Even if the Court rules in favor of Tyler, it will not close all loopholes that allow home equity theft, leaving many property owners vulnerable to this practice. State legislators should act now to craft legislation that ends all forms of home equity theft in their state, effectively protecting property owners and preventing the government from taking more than what it is owed. Together, we can abolish home equity theft everywhere it is permitted.

Join The Effort to End Home Equity Theft

It is time to end home equity theft in all circumstances. The Alliance is a non-partisan, nonprofit organization that works to improve property owner protections and this is one of our top priorities. Sign up to get involved in our efforts.

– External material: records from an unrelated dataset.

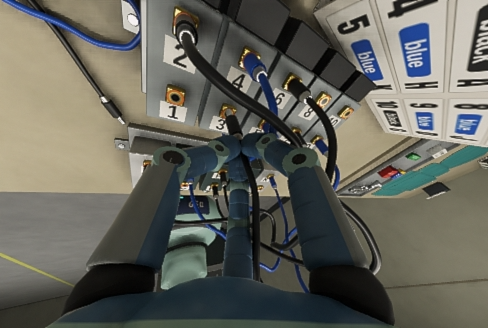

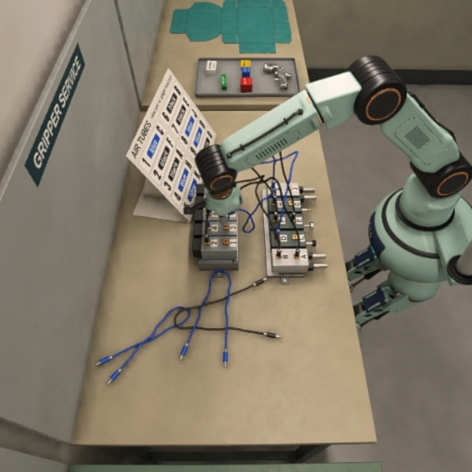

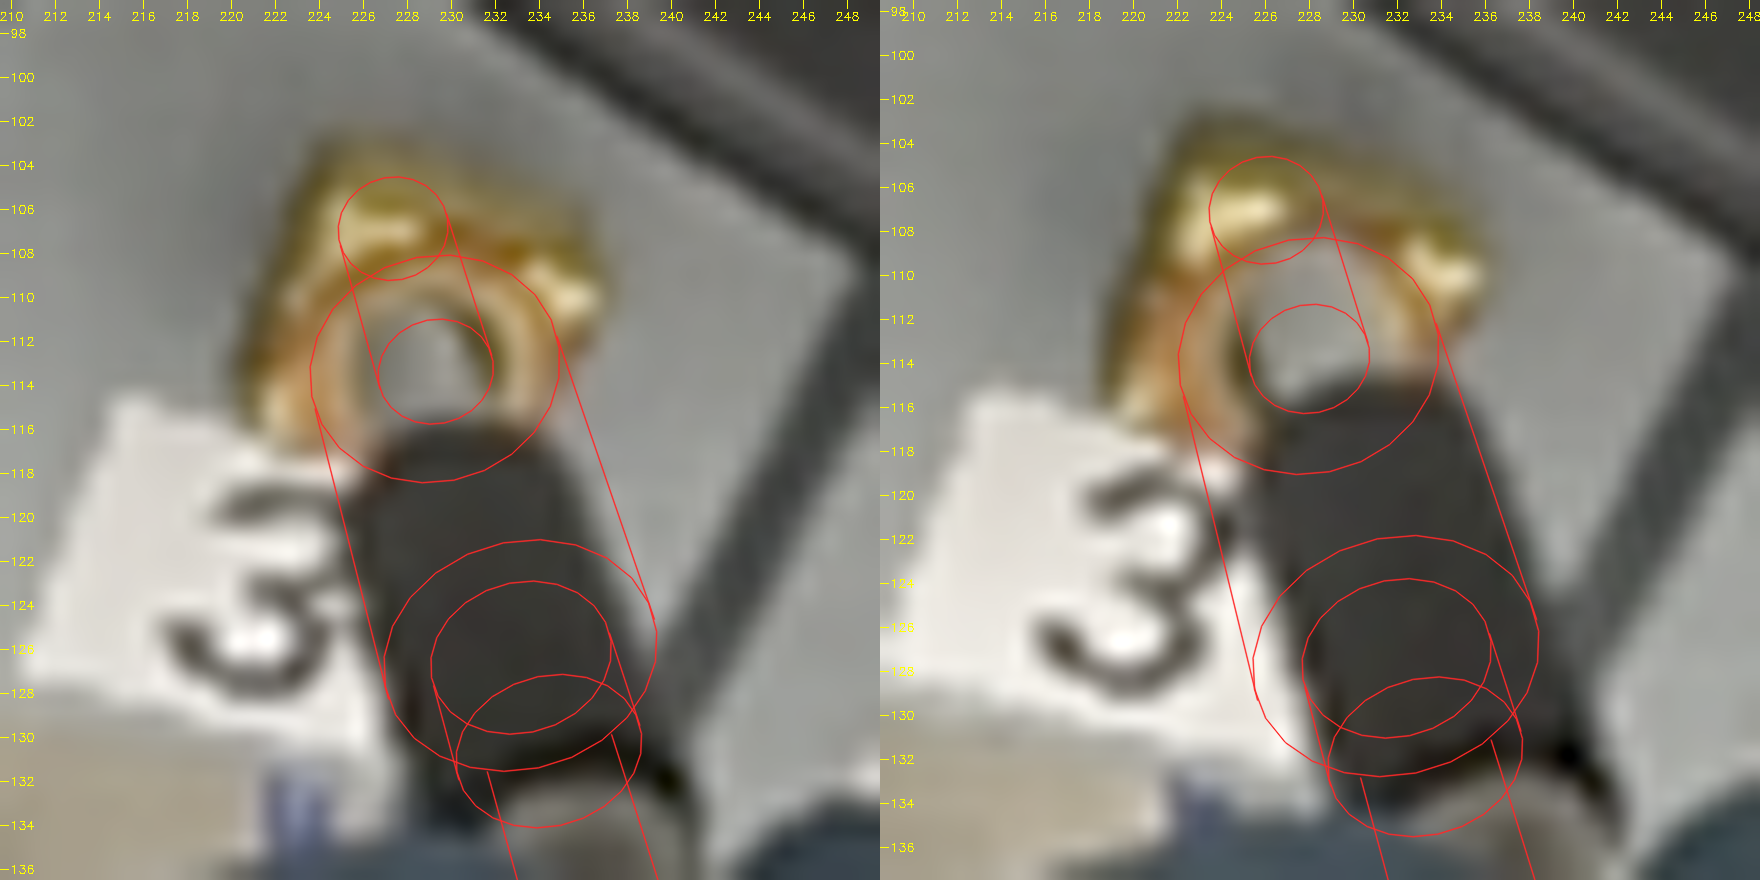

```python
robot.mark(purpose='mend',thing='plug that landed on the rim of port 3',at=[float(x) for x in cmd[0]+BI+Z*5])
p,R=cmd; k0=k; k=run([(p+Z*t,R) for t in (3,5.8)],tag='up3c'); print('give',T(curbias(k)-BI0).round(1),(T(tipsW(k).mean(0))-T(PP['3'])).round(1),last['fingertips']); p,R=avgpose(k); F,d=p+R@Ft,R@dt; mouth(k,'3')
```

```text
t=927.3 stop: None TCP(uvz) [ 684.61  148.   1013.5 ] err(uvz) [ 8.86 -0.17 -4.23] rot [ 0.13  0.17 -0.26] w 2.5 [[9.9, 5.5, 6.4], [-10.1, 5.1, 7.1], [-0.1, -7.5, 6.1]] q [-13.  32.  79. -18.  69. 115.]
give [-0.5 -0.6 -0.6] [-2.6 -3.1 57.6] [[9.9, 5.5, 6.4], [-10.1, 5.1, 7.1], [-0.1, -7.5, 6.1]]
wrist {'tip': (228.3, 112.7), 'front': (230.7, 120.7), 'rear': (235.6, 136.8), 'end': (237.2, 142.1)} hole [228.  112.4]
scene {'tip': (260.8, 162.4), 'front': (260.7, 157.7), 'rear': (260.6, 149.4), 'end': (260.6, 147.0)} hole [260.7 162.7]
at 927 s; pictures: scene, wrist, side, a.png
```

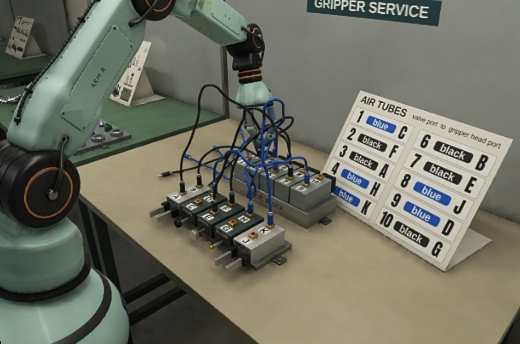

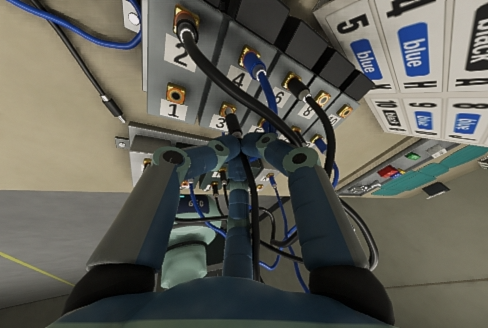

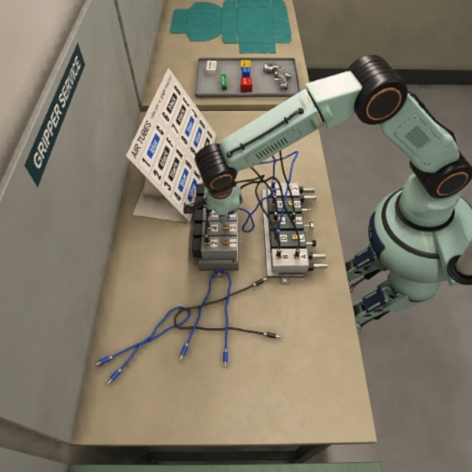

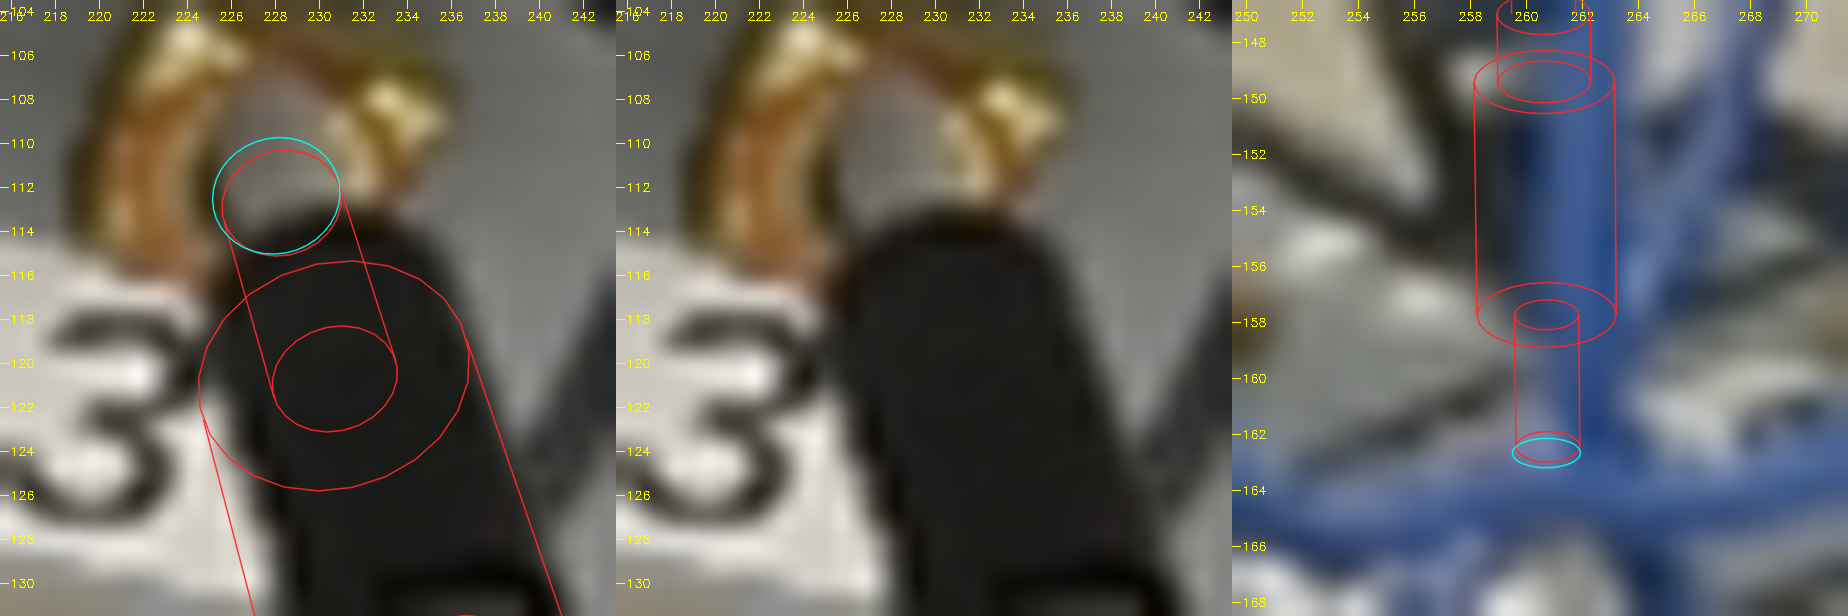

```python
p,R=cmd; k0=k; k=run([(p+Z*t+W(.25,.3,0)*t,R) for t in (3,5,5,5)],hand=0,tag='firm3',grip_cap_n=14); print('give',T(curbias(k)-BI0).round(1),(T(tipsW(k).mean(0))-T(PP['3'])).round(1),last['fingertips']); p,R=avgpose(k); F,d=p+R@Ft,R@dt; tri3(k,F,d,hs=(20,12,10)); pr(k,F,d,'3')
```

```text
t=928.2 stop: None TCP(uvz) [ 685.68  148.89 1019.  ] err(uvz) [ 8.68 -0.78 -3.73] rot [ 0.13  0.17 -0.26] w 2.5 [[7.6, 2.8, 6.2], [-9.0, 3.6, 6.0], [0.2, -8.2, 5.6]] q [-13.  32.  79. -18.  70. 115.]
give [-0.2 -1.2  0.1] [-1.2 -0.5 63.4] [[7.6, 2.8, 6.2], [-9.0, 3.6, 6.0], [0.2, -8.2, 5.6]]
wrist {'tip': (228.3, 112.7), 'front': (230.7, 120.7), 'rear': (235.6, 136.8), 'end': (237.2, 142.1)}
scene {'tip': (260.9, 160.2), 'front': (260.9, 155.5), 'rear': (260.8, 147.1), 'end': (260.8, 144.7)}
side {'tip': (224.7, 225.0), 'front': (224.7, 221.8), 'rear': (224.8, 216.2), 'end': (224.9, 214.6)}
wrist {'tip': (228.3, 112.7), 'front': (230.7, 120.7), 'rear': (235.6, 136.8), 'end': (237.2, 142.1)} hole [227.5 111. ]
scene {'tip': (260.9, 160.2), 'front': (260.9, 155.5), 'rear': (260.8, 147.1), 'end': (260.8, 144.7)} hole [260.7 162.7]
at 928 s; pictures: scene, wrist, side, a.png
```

Learn About Your State’s Stance

See how property tax foreclosure laws allow the government to take homeowners’ equity, beyond what they owe, in the 13 jurisdictions where home equity theft is legal. Select a state from the menu below to learn more from our partners at Pacific Legal Foundation.

Alabama

If an Alabama homeowner does not pay back their tax lien within three years, no matter how small, the government or purchaser of the lien keeps all proceeds from the sale beyond what is owed. Homeowners caught up in this process lose, on average, 99% of their equity. Learn more.

Arizona

If an Arizona homeowner underpays their property taxes, the county will place a lien on the property and auction it to private investors who reserve the right to collect property taxes. If the homeowner can’t pay the debt and fees the investor can take the entire home, no matter how small the debt. Homeowners caught up in this process lose, on average, 99% of their equity. Learn more.

Colorado

If a Colorado homeowner does not pay a tax lien within three years, the lienholder is entitled to take full title to the property and retain any profits from the sale. Colorado homeowners have lost a total of $52 million or more in equity due to this practice. Learn more.

District of Columbia

The District of Columbia permits home equity theft. Washington, D.C. sells tax liens to private investors, who can later file a foreclosure action and take title of a property, keeping all equity beyond what is owed. Learn more.

Illinois

Illinois counties sell tax liens to private investors, who can later file a foreclosure action and take title of the property, keeping all equity. Illinois homeowners have lost a total of $397 million due to this practice. Learn more.

Maine

Cities and towns in Maine place tax liens on delinquent properties which automatically foreclose after 18 months, giving the full title to the municipality. Maine homeowners have lost at least $4 million in equity due to this practice. Learn more.

Massachusetts

Massachusetts cities and towns can sell or keep tax liens on properties. The lienholder may file for foreclosure after 6 months, receive the deed to the property and keep any profits from the sale. Homeowners caught up in this process lose, on average, 82% of their equity. Learn more.

Minnesota

Minnesota permits home equity theft. Counties impose tax liens on properties and the county auditor forecloses liens after a three-year period, giving title to the state. Homeowners caught up in this process lose, on average, 90% of their equity. Learn more.

Nebraska

Nebraska permits home equity theft. Counties sell tax liens on properties to investors who can later apply for a deed and full title of the property and keep all profits from the sale. For the 300 homes in Pacific Legal’s dataset, homeowners lost a total of $17 million. Learn more.

New Jersey

New Jersey permits home equity theft. Cities and towns sell tax liens on properties. The purchaser can later file a foreclosure lawsuit and acquire the profits. For the 650 homes in Pacific Legal’s dataset, homeowners lost a total of $115 million in equity. Learn more.

New York

New York permits home equity theft. Taxing jurisdictions place tax liens on properties. After a certain period, they may foreclose, take the title and keep or sell the property, acquiring any profits. For the 494 homes in Pacific Legal’s dataset, homeowners lost a total of $52 million. Learn more.

Oregon

Oregon permits home equity theft. Counties place tax liens on properties and may seek judicial foreclosure after a certain period of nonpayment. Homeowners caught up in this process lose, on average, 93% of their equity. Learn more.

South Dakota

South Dakota permits home equity theft. Counties may sell or keep tax liens on properties. After a lienholder applies for a tax deed, they receive absolute title. Homeowners caught up in this process lose, on average, 92% of their equity. Learn more.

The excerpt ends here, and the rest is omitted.